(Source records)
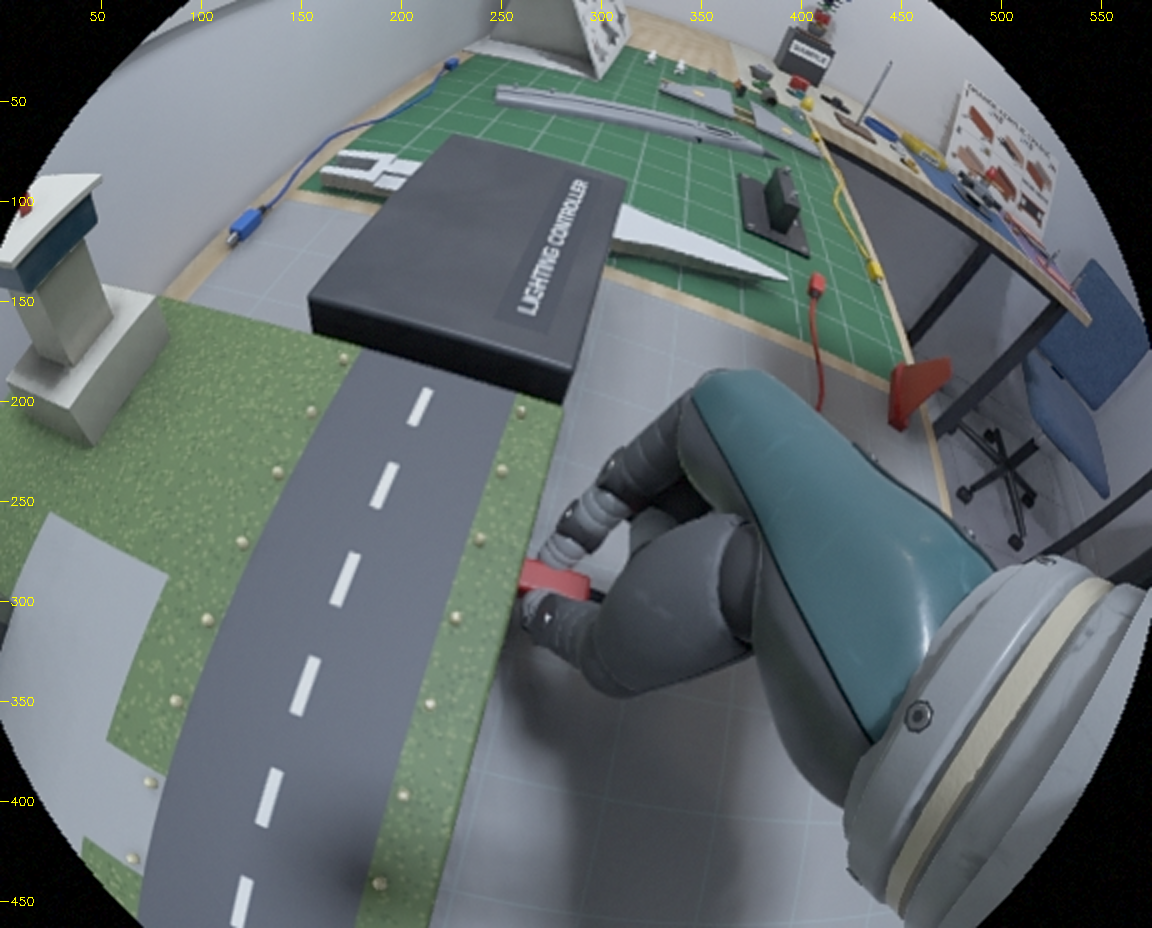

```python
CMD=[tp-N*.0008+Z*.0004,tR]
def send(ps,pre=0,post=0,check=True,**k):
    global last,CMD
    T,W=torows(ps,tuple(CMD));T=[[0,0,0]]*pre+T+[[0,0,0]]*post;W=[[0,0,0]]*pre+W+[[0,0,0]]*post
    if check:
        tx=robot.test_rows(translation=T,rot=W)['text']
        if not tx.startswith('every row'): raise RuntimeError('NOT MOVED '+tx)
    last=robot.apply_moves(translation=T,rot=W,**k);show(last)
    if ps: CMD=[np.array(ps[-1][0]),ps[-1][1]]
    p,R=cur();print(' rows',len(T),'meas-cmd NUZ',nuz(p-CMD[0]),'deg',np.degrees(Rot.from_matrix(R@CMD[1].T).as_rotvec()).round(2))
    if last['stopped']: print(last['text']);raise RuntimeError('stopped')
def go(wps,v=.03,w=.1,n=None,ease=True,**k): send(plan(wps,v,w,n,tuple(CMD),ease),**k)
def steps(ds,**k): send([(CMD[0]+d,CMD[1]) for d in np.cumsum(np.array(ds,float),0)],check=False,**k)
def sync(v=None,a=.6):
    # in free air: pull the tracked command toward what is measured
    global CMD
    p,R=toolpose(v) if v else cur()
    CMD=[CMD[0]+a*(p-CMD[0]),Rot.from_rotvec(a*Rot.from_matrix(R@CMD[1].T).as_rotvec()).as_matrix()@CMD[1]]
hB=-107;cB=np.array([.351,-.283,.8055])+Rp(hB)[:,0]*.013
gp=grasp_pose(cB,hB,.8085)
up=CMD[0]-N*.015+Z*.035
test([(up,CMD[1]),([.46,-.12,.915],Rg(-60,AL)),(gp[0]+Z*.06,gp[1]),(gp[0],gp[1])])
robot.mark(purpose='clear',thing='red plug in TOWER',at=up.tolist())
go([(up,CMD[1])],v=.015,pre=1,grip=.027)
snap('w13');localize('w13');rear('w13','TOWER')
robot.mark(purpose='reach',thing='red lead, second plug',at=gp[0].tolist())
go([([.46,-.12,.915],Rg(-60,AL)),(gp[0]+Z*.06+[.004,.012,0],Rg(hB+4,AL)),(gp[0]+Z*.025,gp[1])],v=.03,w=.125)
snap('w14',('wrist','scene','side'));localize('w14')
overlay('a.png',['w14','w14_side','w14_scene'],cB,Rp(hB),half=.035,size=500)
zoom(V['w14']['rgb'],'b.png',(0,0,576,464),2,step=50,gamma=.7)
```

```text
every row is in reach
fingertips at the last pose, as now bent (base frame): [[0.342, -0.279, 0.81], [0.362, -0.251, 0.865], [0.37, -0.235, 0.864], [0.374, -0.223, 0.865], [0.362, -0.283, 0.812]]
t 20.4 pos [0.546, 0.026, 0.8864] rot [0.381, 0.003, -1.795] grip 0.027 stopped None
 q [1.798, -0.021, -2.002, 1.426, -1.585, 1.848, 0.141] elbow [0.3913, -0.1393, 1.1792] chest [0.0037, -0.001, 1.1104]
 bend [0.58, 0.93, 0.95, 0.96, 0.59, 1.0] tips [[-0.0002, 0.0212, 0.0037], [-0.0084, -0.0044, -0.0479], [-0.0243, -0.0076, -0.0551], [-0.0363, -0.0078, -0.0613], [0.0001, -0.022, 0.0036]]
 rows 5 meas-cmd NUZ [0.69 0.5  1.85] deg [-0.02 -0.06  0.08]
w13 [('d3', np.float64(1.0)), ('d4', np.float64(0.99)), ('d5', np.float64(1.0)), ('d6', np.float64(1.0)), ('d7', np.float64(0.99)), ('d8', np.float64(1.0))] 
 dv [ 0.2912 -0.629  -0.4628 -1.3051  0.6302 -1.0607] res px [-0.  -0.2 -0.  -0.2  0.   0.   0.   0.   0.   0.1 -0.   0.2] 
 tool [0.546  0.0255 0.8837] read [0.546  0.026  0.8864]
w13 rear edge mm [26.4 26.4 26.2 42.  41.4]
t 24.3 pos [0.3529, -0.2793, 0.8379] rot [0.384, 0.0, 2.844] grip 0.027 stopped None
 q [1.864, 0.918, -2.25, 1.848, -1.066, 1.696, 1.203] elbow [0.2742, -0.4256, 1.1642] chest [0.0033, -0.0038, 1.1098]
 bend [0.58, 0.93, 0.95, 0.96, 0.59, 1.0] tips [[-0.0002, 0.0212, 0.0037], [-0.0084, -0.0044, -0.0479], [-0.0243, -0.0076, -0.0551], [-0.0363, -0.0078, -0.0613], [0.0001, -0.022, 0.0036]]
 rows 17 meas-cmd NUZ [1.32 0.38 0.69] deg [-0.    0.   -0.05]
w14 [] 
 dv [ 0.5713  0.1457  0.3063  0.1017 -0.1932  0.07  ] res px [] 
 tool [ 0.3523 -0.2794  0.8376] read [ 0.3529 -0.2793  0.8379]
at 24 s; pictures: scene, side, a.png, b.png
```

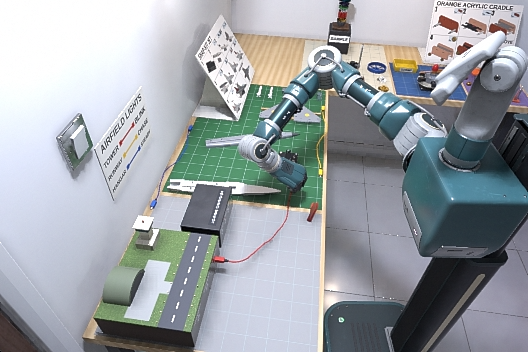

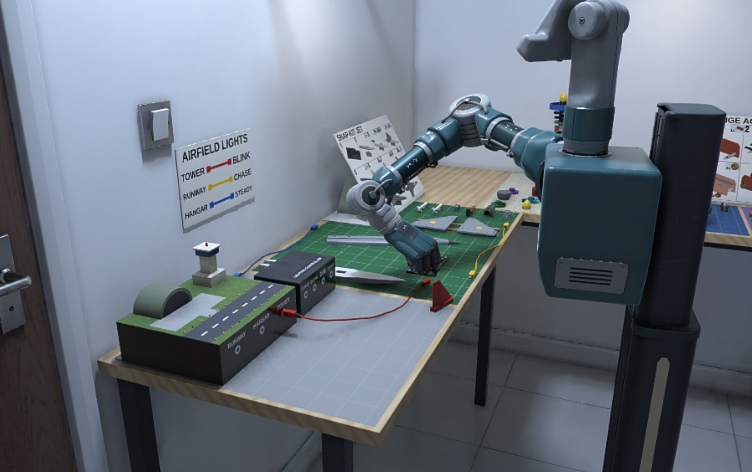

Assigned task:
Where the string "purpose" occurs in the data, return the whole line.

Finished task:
robot.mark(purpose='clear',thing='red plug in TOWER',at=up.tolist())
robot.mark(purpose='reach',thing='red lead, second plug',at=gp[0].tolist())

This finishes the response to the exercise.